The Partnership element of the Aboriginal and Torres Strait Islander Child Placement Principle (ATSICPP) ensures that participation extends beyond consultation to genuine inclusion of Aboriginal and Torres Strait Islander community representatives in the decisions that are made about children at all stages of child and family welfare decision-making (SNAICC 2017).
Protecting the rights of representative participation requires:
- coverage and capacity of Aboriginal and Torres Strait Islander organisations to lead holistic, integrated prevention, early intervention and out-of-home care service delivery based on their knowledge of local needs;
- resourced roles to inform the design of child and family welfare policy and service models at local, state and federal levels;
- a resourced legislative role for participation in all child protection decisions;
- empowering community-based organisations to facilitate family decision-making processes for all families where child safety concerns are identified;
- supporting community-based representative child safety structures to promote safety and wellbeing, input to decision-making about the welfare of children and families, and drive local early intervention and prevention strategies;
- building capacity of Aboriginal and Torres Strait Islander organisations and professionals in the sector to deliver the full range of services required; and
- ensuring adequate, culturally safe legal representation opportunities.

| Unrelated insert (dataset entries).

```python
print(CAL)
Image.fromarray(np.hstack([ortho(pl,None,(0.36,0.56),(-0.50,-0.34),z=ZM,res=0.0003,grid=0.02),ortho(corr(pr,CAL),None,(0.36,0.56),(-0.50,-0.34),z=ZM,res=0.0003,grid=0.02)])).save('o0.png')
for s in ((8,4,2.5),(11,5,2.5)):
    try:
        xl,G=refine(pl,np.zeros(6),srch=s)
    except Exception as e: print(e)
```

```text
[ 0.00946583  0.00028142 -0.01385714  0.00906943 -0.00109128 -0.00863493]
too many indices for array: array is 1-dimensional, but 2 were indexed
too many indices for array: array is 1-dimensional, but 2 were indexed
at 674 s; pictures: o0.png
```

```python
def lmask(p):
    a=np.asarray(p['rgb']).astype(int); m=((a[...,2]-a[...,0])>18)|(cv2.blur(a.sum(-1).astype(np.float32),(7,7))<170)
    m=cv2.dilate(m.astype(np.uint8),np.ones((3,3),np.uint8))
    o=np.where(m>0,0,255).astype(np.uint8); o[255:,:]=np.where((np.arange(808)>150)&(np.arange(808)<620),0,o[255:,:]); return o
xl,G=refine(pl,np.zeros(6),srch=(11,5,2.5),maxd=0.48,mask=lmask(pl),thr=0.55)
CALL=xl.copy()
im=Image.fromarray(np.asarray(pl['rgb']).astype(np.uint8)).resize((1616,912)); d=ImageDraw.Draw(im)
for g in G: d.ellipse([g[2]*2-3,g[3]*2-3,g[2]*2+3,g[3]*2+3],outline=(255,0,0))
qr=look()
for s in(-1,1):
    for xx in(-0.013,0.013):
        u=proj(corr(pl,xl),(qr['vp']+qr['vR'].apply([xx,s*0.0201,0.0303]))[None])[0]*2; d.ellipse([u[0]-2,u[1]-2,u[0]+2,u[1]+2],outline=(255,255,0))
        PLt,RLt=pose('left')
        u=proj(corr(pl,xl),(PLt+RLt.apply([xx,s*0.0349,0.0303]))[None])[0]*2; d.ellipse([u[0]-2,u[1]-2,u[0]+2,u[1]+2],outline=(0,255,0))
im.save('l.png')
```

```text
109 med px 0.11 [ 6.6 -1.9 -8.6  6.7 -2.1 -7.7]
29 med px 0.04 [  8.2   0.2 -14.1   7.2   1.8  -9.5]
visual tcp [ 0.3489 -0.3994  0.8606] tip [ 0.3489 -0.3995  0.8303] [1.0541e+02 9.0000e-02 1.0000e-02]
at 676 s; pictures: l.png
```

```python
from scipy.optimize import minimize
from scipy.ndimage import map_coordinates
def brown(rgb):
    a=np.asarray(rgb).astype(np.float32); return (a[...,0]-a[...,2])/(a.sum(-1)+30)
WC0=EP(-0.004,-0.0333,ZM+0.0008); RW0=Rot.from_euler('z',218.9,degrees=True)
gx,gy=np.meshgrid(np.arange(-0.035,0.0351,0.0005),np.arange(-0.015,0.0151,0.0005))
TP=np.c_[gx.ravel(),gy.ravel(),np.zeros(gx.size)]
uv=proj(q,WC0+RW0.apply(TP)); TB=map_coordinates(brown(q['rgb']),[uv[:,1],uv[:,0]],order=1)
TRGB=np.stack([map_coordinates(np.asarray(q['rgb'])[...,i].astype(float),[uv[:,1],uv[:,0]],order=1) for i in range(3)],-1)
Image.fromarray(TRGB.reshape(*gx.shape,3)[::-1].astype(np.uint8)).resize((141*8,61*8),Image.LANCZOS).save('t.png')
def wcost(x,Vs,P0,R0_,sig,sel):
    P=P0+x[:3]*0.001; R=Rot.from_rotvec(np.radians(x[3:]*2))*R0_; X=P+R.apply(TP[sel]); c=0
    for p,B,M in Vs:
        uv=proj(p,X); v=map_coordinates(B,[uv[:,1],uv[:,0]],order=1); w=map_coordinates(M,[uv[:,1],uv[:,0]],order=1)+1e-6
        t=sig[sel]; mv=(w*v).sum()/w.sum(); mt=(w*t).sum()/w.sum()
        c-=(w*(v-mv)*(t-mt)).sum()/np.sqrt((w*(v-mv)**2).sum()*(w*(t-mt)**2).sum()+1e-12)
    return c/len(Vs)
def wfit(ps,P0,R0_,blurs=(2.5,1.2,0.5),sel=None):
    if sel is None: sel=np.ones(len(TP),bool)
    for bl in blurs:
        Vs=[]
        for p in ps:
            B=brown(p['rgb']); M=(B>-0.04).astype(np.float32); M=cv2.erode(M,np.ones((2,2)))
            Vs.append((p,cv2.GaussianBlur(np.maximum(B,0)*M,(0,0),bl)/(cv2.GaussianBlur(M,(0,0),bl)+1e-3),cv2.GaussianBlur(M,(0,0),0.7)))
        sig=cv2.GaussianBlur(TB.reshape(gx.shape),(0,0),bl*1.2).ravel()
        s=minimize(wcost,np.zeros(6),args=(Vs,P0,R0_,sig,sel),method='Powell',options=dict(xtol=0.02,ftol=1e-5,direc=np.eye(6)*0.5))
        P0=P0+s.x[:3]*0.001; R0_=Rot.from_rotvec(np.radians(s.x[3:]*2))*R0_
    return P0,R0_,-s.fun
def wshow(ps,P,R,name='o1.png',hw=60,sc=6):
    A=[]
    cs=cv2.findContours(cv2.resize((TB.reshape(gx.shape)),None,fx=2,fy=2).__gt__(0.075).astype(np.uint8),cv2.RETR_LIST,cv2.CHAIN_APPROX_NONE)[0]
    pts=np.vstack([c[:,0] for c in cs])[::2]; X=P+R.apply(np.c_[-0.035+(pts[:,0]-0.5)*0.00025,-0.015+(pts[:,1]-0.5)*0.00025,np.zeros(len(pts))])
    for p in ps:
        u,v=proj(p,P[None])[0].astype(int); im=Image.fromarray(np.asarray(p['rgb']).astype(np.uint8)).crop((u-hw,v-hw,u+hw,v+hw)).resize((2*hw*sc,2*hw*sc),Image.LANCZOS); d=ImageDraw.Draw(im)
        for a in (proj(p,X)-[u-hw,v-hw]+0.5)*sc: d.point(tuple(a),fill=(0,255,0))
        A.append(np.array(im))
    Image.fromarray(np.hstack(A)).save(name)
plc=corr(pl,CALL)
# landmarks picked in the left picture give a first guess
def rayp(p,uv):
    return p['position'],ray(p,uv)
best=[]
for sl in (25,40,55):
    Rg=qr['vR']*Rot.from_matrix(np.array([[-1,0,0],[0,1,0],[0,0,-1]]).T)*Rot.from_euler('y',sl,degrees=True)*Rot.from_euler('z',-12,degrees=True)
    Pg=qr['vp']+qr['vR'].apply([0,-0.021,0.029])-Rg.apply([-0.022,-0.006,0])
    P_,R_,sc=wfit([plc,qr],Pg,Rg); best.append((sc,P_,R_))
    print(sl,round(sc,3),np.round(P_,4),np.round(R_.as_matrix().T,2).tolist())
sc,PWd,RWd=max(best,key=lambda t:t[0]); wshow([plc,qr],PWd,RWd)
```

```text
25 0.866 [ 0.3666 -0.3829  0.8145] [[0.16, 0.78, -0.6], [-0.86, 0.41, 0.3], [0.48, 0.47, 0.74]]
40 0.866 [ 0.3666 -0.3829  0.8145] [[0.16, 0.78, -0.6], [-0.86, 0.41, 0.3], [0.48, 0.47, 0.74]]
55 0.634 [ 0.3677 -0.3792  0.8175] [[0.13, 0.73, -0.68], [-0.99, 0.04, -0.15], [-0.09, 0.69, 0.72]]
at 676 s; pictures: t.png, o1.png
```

The following indicators are currently under development under Partnership:
Aboriginal and Torres Strait Islander children admitted to out-of-home care for whom an ACCO was consulted regarding placement decisions
Aboriginal and Torres Strait Islander children in out-of-home care with cultural support plans that include the input of an ACCO
SNAICC – National Voice for our Children (2017) Understanding and applying the Aboriginal and Torres Strait Islander Child Placement Principle: a resource for legislation, policy, and program development, SNAICC, accessed 16 June 2020.